Я мог бы сделать вид, что задумался, но с ходу ответил:
— Черепаха. Четырехлетним мальчиком я встретился с ней взглядом в аквариуме города Севастополя, и она, увидев меня, открыла рот. В зеленой подсвеченной воде она шевелила ногами-ластами, показывая обывателям нежно-панцирное брюхо, и плавала, должно быть, в поисках пищи. Я запомнил на долгие недели расспросов, что же мне больше всего понравилось в Севастополе: «В аквариуме я видел гигантскую черепаху, она смотрела на меня и плавала».

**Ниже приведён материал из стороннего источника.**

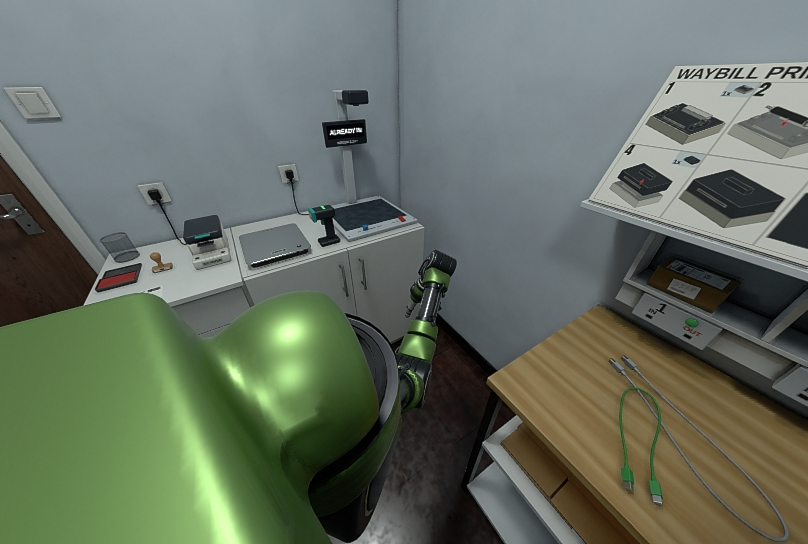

— И всё? — спросил Гандельсман подозрительно. — У кого-то возникает образ Беатриче, кто-то видит во сне замок Кубла Хан…
— Так мы и жили за тысячи километров. Я в квартире, она — в аквариуме. Вечерами я сочинял для нее грустные письма: «Дорогая черепаха, у меня всё хорошо, только какая-то мелкая мелочь не дает покоя, заставляет кружить по комнате, вслушиваться в пол и стены в ожидании ласкового голоса».
— Хм, — сказал Гандельсман, — в этом есть какой-то экзистенциальный мрак. Садись — и пиши. Хватит с нас матерных частушек.

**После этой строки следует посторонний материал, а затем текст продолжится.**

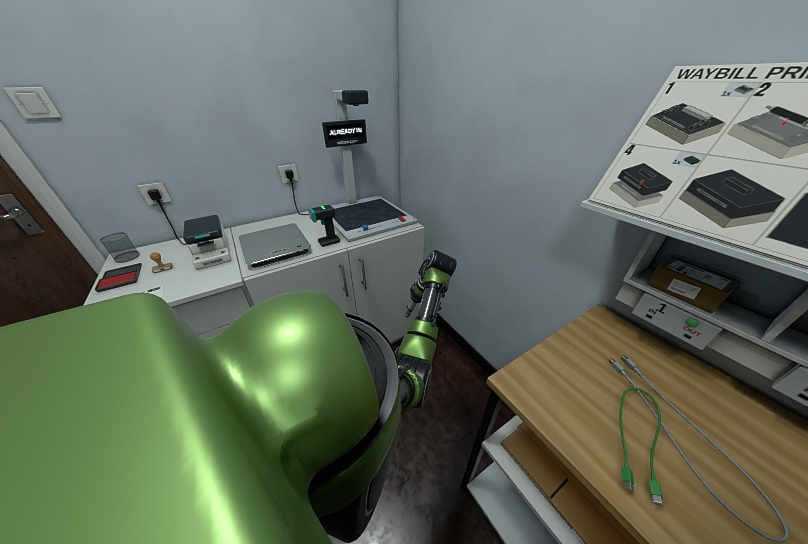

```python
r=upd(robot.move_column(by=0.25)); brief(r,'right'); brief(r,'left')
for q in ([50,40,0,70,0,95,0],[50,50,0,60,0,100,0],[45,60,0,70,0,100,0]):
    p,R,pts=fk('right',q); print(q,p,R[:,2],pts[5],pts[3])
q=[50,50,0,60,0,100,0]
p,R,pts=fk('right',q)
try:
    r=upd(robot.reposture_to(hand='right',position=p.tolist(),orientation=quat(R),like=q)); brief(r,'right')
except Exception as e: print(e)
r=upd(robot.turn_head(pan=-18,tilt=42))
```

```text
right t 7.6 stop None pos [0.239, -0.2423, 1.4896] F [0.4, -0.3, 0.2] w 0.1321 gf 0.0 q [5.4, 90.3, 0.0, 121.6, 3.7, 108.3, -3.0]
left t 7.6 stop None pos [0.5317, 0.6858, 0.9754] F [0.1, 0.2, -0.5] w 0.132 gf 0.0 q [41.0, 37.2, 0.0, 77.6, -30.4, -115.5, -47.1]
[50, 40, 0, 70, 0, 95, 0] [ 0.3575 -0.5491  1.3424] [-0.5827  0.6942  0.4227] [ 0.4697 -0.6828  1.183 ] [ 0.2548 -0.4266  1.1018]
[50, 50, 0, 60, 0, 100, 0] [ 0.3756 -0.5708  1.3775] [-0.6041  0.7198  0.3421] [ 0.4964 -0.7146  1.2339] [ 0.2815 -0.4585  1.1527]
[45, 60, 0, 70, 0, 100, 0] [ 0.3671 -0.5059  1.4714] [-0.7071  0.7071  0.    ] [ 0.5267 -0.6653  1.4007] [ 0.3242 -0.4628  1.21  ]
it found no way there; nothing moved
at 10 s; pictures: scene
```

Стол был большой, он переложил свои рукописи в дальний его край, к окошку, и освободил мне место для творчества. Я тут же притащил из спальни амбарную книгу, в которой сочинял тогда стихи и рассказы, и принялся за работу.
— Что? Вот так прямо будешь сидеть и писать?
— А чё мне делать, если во мне еще осталось что-то святое.
Гандельсман пробормотал что-то и ушел в парк Ван-Ворст играть в шахматы. Я вспоминал детство, но по большей части в голову приходило то, о чем я уже писал и рассказывал. Поэтому я преимущественно фантазировал. Написал, как ходил за водой к колонке у лампового завода, встретил там девочку с черным от черемухи ртом и тут же за это полюбил ее на всю жизнь. Той же ночью мы случайно встретились с ней у здания медицинского института, где в подвале томились кошки, собаки и крысы, которых алкоголики сдавали для опытов в обмен на спирт. У меня пропал кот по имени Мюллер, у нее — тоже кот, Борман. Я спустился в подъямок у подвального окна, взломал щеколды и выпустил всю живность на футбольное поле у института. Кошки с медицинскими трубочками, собаки с катетерами бросились врассыпную, заполнив собой все пространство. Мы с Кристиной бегали за ними с фонариками, но ни Мюллера, ни Бормана не нашли.